There was a lot of hard work for no luxuries. Modern society has so many things that we should not be so naive as to think we would not sorely miss, and that require complex social organisation, like running water, flushing toilets and a regular supply of milk, not to mention communication and information. Life was great compared to the two million years of wandering fairly randomly in small bands of Homo habilis. The Garden would have been terribly missed by any refugees from it, if they didn't die a spiritual death outright, and perhaps even was remembered with nostalgia by early post-Garden society, but it wasn't that great.

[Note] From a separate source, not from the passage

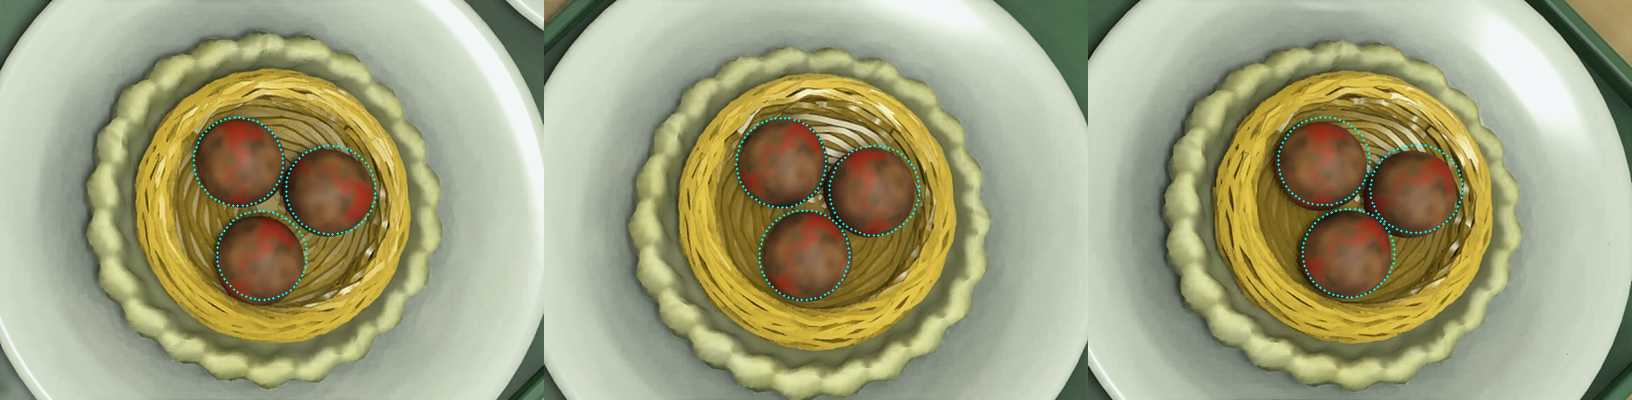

I'm just trying to provide a basic antidote to romantic idealism here. The Garden is important to understand in my view, and contributing to the understanding is the intent of this series of Sermons, but it has gone. Any possibility of utopia is not behind us but before us. After forty centuries in the wilderness, if we can keep the Commandments (another scripture that certainly needs modernisation but should just as certainly not be discarded) and seek only Everything, we can get there, to a new global harmony, and get to eat of the Tree of bloody Knowledge too! (Plausibly even the Tree of Life: immortality may elude humans forever, but that's no longer certain.) Anyway, that's my narrative, more or less.

The decisive reason we can not return to the Garden, even if we ignore our social development, technology and mentality, is because the Garden provided for a very small population compared to today. It may seem tragic, and is in a sense, but to advocate today for everyone to go back to nature and produce their own food is to imply that about six and a half billion people have to um... disappear somehow. It doesn't work out.

Anyway, my final note is that I am thoroughly enjoying researching this subject, as I have many times before, and as I note as a bookseller that many people do. Armies of amateurs, all connected now, study and theorise about the genesis of humanity, each typically with their own iconoclastic mix of some of palaeontology, archaeology, evolutionary biology, evolutionary psychology, animal behaviour (ethology), sociology, anthropology, linguistics, mythology, comparative religion and any number of other disciplines. Millions of us might be over the Bible, and with some good reasons, but our obsessions haven't changed that much.
Everything, bless the community of the readers of Every. Help us find ourselves in you Everything, that our respective pathways into the new year be clear, leading us to fulfilment, joy and the furtherance of your will. So be it.